Are contributions to an S Corp taxable?
Andrew Ramirez
Published Mar 29, 2026
Corporate Tax Consequences. An S corporation’s receipt of property in exchange for stock is not taxable to the corporation. The corporation’s basis in the contributed assets is equal to the contributing shareholder’s basis in the property before the transfer, increased by any gain recognized by the shareholder.
Do shareholders make capital contributions?
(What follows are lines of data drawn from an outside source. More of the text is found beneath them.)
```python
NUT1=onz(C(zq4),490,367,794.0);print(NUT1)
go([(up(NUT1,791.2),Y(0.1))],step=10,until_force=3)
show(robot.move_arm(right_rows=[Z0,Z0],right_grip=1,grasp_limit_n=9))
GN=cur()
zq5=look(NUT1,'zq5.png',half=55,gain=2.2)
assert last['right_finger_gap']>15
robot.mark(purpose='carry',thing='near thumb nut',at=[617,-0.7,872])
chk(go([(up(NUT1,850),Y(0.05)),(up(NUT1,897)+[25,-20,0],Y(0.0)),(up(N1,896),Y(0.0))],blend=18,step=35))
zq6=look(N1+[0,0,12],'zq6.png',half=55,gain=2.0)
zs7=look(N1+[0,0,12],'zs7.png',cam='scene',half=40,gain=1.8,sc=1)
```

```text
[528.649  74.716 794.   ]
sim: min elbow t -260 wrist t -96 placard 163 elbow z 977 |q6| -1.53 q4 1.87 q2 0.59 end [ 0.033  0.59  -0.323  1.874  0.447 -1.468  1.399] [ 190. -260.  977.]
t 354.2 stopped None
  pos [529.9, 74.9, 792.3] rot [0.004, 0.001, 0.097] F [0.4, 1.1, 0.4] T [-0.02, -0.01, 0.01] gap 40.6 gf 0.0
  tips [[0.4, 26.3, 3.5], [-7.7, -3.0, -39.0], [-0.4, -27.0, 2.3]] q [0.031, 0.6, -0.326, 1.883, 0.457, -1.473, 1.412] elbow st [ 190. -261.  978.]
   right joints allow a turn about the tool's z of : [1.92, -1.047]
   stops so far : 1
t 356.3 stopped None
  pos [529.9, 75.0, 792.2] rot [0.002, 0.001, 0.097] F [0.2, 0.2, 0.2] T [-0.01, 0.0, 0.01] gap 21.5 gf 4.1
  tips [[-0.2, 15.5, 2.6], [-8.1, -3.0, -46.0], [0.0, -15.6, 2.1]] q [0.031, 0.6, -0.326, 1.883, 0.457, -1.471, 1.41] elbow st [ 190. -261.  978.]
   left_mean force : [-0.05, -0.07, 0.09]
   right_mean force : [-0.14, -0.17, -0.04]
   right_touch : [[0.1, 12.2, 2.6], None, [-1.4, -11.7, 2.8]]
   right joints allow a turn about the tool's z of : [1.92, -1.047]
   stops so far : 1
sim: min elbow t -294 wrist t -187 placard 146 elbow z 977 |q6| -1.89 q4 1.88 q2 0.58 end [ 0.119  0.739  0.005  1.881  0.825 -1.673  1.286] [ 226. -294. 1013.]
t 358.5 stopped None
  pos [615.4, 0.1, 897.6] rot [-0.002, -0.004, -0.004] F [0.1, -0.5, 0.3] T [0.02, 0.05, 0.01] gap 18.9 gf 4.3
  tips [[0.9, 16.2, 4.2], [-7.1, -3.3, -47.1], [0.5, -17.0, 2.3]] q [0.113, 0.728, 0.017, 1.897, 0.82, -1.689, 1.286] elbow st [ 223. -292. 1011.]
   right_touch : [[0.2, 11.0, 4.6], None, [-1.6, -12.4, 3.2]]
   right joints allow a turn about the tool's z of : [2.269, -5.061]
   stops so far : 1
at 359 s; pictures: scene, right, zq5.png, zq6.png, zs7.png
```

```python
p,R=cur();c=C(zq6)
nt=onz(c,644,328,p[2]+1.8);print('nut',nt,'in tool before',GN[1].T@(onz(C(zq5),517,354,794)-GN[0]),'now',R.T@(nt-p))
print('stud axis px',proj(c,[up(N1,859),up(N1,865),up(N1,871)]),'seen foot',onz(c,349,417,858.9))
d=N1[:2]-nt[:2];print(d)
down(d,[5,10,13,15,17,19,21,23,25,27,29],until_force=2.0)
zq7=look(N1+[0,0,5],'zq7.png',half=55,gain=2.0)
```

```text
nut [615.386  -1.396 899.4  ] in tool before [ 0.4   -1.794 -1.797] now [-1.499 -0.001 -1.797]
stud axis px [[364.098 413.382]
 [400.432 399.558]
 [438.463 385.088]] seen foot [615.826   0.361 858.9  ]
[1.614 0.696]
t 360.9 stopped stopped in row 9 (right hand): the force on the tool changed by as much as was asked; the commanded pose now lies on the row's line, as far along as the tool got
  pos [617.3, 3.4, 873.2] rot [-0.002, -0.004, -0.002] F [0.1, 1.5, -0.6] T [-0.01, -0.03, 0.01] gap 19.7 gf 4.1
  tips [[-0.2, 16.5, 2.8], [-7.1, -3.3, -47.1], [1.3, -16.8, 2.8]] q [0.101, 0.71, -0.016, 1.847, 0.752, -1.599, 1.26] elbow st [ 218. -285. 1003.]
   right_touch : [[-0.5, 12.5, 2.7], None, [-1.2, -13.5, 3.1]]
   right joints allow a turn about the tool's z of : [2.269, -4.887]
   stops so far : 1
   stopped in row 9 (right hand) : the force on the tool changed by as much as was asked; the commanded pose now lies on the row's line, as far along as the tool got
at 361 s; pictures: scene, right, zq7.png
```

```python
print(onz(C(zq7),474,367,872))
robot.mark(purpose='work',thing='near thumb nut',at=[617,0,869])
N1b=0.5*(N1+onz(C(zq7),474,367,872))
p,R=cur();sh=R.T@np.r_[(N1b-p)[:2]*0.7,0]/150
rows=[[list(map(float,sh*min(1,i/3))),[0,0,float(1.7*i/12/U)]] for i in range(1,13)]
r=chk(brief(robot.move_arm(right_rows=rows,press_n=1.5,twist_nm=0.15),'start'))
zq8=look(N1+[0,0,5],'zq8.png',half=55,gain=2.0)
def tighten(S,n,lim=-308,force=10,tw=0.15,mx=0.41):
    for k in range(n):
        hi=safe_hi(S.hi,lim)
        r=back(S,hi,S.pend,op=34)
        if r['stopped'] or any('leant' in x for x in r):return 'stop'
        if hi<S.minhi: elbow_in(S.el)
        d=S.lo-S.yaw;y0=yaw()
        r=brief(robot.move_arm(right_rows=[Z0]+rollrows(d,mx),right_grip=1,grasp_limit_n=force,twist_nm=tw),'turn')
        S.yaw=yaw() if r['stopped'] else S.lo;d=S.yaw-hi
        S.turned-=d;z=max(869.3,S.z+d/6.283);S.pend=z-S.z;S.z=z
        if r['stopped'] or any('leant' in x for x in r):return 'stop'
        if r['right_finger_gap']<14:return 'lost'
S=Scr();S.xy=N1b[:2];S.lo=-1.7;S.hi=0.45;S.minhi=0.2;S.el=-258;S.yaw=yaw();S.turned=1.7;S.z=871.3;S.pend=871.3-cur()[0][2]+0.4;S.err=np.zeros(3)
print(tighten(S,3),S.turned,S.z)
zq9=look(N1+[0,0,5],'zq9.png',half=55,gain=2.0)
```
Contributed capital, also known as paid-in capital, is the cash and other assets that shareholders have given a company in exchange for stock. Investors make capital contributions when a company issues equity shares based on a price that shareholders are willing to pay for them.
Can an S Corp have contributions?
If a shareholder decides to make a capital contribution, then that contribution directly increases the shareholder’s basis. This allows the shareholder in an S corporation, a pass-through entity for tax purposes, to claim losses against his basis and avoid taxation to the extent of the basis in the stock.
Is treasury stock included in contributed capital?
Contributed capital appears as a major part of stockholders’ equity on the balance sheet, as shown below. Treasury stock is reported as a reduction of stockholders’ equity….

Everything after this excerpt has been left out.